Tintenfische der Tiefsee:Sex - egal mit wem

In der Dunkelheit der Tiefsee paaren sich männliche Kalmare offenbar mit jedem, dem sie begegnen. Es könnte ja ein Weibchen sein - und das Leben ist zu kurz, um wählerisch zu sein.

Was macht man, wenn man in der finsteren Tiefe der Meere die meiste Zeit vergeblich nach Paarungspartnern sucht oder gar nicht erkennt, ob es sich um ein Männchen oder Weibchen handelt?

Tintenfisch Octopoteuthis deletron

Ein Tintenfisch der Art Octopoteuthis deletron, aufgenommen von einem ferngesteuerten Tauchgerät des Monterey Bay Aquarium Research Institute, in 854 Metern Tiefe. An den Fangarmen kann man als weiße Punkte die Spermienbehälter sehen.

(Foto: dpa)

Jedenfalls wird man nicht gerade wählerisch, wie Wissenschaftler jetzt an Tintenfischen beobachtet haben. Alles, was irgendwie als Artgenosse identifiziert wird, nutzen männliche Tiefsee-Kalmare der Art Octopoteuthis deletron offenbar als Sexpartner. Sie versahen sowohl Weibchen als auch Männchen mit ihrem Spermienpaket - obwohl dies im letzten Fall natürlich biologisch sinnlos ist.

Über die Tiefsee-Tintenfische ist nur wenig bekannt. Hin und wieder wird ein Tier angeschwemmt oder von Fischern gefangen. Doch über ihr Verhalten erfährt man dadurch natürlich nur wenig. Auch die wenigen Filmaufnahmen brachten bislang wenig Aufschluss.

Bislang weiß man, dass die männlichen Tintenfische einen besonderen Tentakel dazu benutzen, eine sogenannte Spermatophore auf einem Weibchen abzulegen. Dabei handelt es sich um kleine, mit Spermien gefüllte Behälter. Die Samen dringen von dort in das Gewebe der Weibchen ein.

Henk-Jan Hoving und seine Kollegen vom Monterrey Bay Aquarium Research Institute in Moss Landing, Kalifornien, haben allerdings beobachtet, dass auch männliche Tiere, die in Fischernetze geraten waren, ebenfalls mit Spermatophoren besetzt waren. Woher diese stammten, war unklar.

Die Wissenschaftler setzten deshalb ferngesteuerte U-Boote ein, um die Kalmare in ihrer natürlichen Umgebung in bis zu 800 Metern Tiefe zu filmen - mit Erfolg, wie sie nun im Fachmagazin Biology Letters berichten.

Kurzes Leben, billiger Sex

108 Exemplare nahmen sie zwischen 1992 und 2011 auf und bei 39 Tieren konnten sie das Geschlecht identifizieren: 19 waren Weibchen und 20 Männchen.

Tintenfisch Octopoteuthis deletron

Hier machen die Spermatophoren Sinn: Ein weiblicher Octopoteuthis deletron.

(Foto: dpa)

Bei zehn der weiblichen und neun der männlichen Tiere saßen Samenpakete auf der Haut. Und die Kalmare hatten sich nicht selbst mit den Spermatophoren ausgestattet, denn diese saßen auch an Stellen, die die Tiere selbst nicht erreichen konnten.

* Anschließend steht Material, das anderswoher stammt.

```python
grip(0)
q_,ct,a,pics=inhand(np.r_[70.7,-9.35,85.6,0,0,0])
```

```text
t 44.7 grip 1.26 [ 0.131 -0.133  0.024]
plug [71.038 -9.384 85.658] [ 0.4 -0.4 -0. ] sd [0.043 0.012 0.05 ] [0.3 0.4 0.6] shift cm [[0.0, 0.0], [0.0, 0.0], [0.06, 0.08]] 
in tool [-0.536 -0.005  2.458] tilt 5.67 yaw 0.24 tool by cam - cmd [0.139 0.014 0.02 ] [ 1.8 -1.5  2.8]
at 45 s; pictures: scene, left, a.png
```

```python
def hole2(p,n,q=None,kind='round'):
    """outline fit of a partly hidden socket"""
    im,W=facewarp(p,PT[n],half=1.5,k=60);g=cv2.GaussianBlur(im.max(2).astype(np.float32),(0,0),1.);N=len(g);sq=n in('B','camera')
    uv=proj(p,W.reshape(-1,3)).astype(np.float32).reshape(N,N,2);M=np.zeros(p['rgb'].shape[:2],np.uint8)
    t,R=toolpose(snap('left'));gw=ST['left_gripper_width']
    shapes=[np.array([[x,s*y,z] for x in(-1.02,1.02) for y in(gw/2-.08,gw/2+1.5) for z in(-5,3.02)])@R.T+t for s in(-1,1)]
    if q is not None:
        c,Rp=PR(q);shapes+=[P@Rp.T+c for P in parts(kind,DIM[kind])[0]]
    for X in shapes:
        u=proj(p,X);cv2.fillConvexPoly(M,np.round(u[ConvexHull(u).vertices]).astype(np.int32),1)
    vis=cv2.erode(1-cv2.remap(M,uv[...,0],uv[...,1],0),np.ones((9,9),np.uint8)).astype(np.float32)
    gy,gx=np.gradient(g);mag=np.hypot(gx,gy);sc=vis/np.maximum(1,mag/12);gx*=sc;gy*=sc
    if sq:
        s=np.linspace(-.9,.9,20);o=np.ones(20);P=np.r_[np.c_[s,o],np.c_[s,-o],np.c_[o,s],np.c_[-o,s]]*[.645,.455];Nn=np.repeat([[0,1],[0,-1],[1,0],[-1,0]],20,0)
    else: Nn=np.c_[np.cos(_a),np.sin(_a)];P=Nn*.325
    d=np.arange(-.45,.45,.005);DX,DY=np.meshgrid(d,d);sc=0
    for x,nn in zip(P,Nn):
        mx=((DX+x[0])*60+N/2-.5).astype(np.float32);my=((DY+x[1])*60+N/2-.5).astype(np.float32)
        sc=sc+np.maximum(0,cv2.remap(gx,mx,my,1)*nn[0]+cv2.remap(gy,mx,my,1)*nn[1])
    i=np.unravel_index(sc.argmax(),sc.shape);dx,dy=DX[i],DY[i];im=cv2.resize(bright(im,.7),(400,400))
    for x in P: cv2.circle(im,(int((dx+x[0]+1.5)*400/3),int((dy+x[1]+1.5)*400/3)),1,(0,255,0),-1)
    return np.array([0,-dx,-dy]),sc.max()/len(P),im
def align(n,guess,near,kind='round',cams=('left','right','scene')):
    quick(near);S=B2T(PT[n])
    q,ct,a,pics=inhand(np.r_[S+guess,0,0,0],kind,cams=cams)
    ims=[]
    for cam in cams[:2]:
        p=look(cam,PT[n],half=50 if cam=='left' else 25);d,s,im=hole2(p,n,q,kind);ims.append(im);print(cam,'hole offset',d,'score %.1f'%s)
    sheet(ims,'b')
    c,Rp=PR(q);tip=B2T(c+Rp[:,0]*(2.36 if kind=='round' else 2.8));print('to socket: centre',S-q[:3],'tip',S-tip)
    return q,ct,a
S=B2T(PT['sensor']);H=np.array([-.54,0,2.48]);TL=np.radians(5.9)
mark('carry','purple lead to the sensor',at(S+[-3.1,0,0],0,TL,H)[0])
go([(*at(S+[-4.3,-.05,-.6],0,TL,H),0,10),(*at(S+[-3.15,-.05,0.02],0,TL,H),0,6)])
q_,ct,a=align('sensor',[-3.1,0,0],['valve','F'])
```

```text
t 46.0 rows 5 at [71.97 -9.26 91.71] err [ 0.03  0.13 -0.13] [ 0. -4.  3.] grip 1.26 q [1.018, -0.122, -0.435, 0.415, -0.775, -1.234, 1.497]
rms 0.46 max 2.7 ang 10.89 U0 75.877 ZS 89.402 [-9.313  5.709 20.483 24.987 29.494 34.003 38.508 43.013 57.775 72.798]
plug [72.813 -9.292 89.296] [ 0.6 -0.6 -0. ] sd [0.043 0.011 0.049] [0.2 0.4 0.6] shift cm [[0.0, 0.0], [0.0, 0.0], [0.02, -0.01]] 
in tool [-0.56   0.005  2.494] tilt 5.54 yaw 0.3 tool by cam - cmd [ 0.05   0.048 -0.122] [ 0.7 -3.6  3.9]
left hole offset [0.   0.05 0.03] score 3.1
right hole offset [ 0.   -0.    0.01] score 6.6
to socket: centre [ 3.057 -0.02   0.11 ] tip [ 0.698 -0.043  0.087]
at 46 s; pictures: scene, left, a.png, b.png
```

Im Dunkeln, so der Schluss der Forscher, nutzen die Männchen einfach jede Gelegenheit, sich mit allem, was vielleicht ein Weibchen sein könnte, zu paaren.

Schließlich produzieren sie riesige Mengen von Spermatophoren, so dass es sie billiger kommt, einige an Männchen zu verschwenden, als ein Weibchen zu verpassen. Vor allem, weil sie aufgrund ihrer begrenzten Lebenszeit nur wenig Gelegenheit haben, sich überhaupt zu paaren.